Dia sudah biasa dan hafal betul kelakuan si kerdil ini. Jika dia terlambat sedetik saja, habislah seluruh uang yang ia keluarkan untuk perawatan kulitnya.
Si kerdil memalingkan wajah tak berselera. Dia kehilangan mainannya.
Telepon di meja kerja si kerdil berdering. Wanita itu buru-buru mengangkat sebelum dering kedua berbunyi.
“Katakan.”
“Kami sudah ada di tempat. Kami melihat mobil mereka.”

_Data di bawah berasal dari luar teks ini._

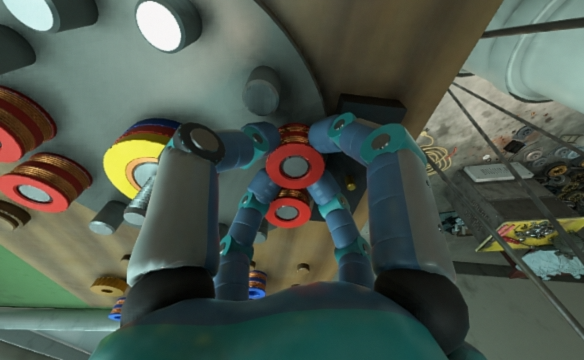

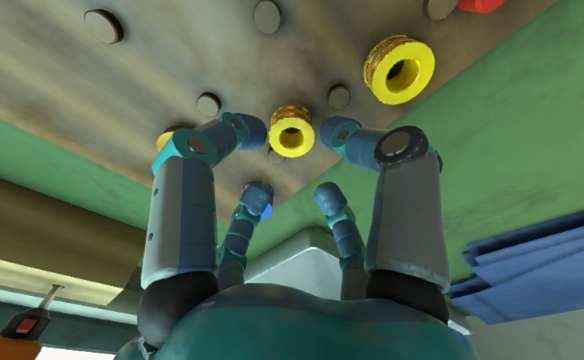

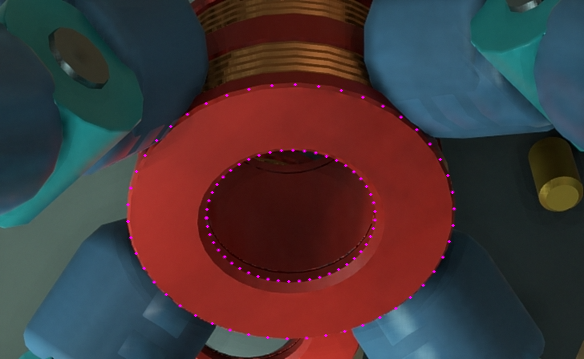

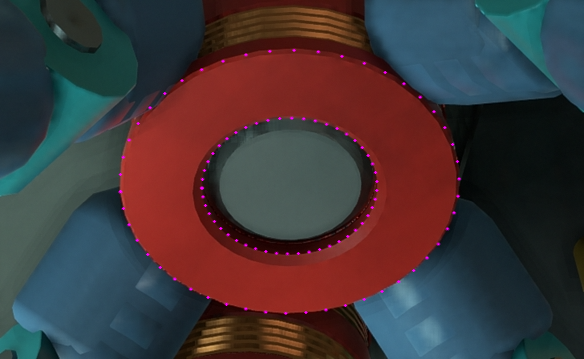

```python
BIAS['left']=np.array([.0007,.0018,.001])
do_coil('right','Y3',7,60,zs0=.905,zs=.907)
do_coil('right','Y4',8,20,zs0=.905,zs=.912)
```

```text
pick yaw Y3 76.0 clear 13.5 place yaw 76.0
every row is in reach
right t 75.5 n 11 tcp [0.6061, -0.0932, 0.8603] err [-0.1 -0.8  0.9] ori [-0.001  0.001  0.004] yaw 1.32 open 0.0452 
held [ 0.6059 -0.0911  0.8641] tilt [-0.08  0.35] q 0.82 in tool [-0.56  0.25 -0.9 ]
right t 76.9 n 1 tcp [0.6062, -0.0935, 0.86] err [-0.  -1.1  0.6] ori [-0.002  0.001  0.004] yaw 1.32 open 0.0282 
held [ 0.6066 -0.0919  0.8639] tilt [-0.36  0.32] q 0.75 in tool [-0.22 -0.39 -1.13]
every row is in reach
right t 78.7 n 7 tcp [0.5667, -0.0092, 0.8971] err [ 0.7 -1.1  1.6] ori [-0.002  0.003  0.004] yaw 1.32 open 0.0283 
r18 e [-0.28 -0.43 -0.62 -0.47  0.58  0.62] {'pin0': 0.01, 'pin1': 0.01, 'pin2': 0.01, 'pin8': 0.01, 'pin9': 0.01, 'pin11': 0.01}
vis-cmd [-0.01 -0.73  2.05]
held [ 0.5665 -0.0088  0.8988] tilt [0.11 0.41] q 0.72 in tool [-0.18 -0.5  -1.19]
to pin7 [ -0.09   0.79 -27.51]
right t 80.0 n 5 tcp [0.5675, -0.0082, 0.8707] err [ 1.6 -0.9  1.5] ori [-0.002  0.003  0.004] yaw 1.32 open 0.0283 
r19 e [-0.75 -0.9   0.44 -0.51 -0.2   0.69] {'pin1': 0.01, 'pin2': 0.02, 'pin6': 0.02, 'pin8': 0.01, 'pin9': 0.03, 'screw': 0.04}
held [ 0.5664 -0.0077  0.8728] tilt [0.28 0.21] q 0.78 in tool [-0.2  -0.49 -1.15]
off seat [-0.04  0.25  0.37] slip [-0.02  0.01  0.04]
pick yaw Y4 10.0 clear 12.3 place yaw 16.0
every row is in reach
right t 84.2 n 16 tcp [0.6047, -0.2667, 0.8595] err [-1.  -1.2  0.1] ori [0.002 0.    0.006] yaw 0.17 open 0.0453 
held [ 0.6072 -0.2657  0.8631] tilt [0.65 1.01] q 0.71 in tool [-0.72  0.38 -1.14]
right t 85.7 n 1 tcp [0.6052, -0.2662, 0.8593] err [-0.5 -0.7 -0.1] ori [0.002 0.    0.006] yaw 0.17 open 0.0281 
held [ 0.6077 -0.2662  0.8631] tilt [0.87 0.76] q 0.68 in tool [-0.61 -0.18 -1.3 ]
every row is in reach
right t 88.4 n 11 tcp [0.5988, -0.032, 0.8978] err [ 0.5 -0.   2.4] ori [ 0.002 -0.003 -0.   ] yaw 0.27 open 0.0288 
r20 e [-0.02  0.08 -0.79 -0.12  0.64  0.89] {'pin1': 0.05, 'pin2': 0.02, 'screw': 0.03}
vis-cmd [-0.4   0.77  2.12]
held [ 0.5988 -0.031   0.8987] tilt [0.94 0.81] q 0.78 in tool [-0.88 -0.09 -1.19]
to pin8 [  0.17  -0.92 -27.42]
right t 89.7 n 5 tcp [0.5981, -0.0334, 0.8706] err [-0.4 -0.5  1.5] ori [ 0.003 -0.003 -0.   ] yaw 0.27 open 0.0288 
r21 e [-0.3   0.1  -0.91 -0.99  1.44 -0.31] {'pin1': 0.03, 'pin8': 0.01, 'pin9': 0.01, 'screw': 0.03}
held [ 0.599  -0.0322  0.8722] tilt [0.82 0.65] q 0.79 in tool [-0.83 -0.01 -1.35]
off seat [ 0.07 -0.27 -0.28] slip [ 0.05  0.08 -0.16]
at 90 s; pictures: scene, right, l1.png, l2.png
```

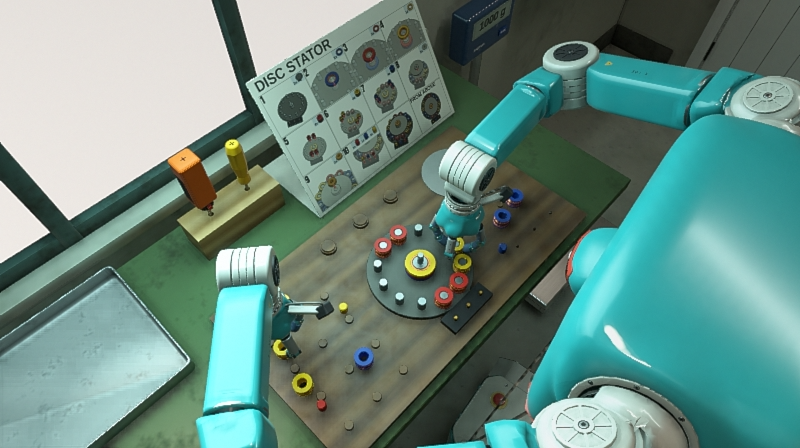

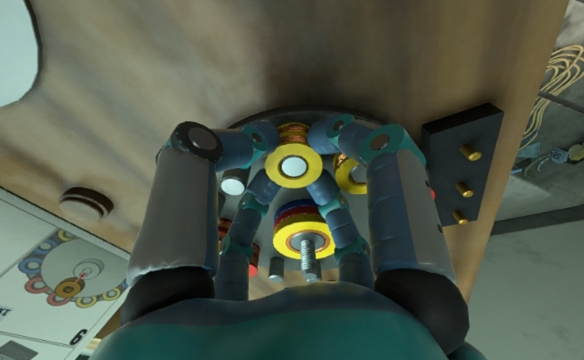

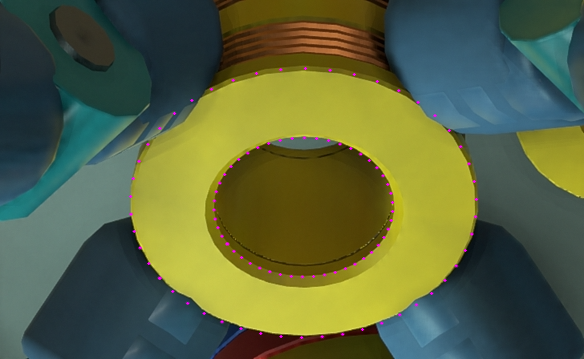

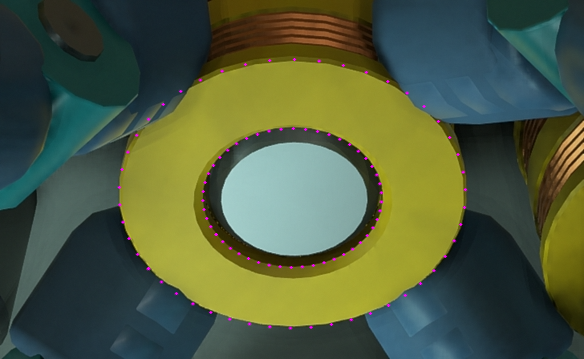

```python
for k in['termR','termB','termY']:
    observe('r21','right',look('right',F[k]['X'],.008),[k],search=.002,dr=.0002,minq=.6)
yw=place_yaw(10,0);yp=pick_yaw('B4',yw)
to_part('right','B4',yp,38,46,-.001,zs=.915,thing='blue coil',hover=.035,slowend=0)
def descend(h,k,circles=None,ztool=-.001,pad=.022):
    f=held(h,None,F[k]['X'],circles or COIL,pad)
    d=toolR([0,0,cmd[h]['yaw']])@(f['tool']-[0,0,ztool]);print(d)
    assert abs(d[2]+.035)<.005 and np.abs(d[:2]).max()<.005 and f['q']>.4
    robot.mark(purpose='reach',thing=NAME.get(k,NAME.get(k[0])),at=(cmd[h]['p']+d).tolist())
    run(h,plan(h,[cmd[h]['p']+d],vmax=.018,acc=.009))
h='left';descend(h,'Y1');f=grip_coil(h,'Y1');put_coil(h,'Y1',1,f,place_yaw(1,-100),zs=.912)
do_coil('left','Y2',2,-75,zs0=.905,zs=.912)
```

“Ya sudah tabrak saja! Hal remeh begini saja kau masih melapor. Kabarkan padaku kalau kau berhasil membuat mereka mati saja!”
Telepon ditutup dengan kasar. Si kerdil tertawa. Memainkan pipi wanitanya yang lucu karena marah. “Kau lihat ‘kan, Sayang? Mereka itu memang Bodoh dan menyebalkan. Kau saja yang tetap lucu meski aku sudah pernah mematahkan lenganmu.”
Wanita itu mendecih. Si kerdil makin keras tawanya. Dia mendekat. Mencium pipi wanitanya sekilas. “Kau sangat cantik jika marah. Teruslah marah. Agar aku mempunyai alasan untuk merusak wajah cantikmu itu.”
“Terserah kau saja.” Wanita itu melenggang pergi. Kakinya melewati kepala manusia malang itu. Kesal, dia menginjak wajahnya, lalu ditendangnya ke dinding layaknya bola.
Si kerdil makin terbahak. Dia sangat menyukai pemandangan manis itu.
Telepon di meja tiba-tiba berdering lagi. Kabar bagus datang.
“Kami berhasil menabrak mobilnya, Bos!”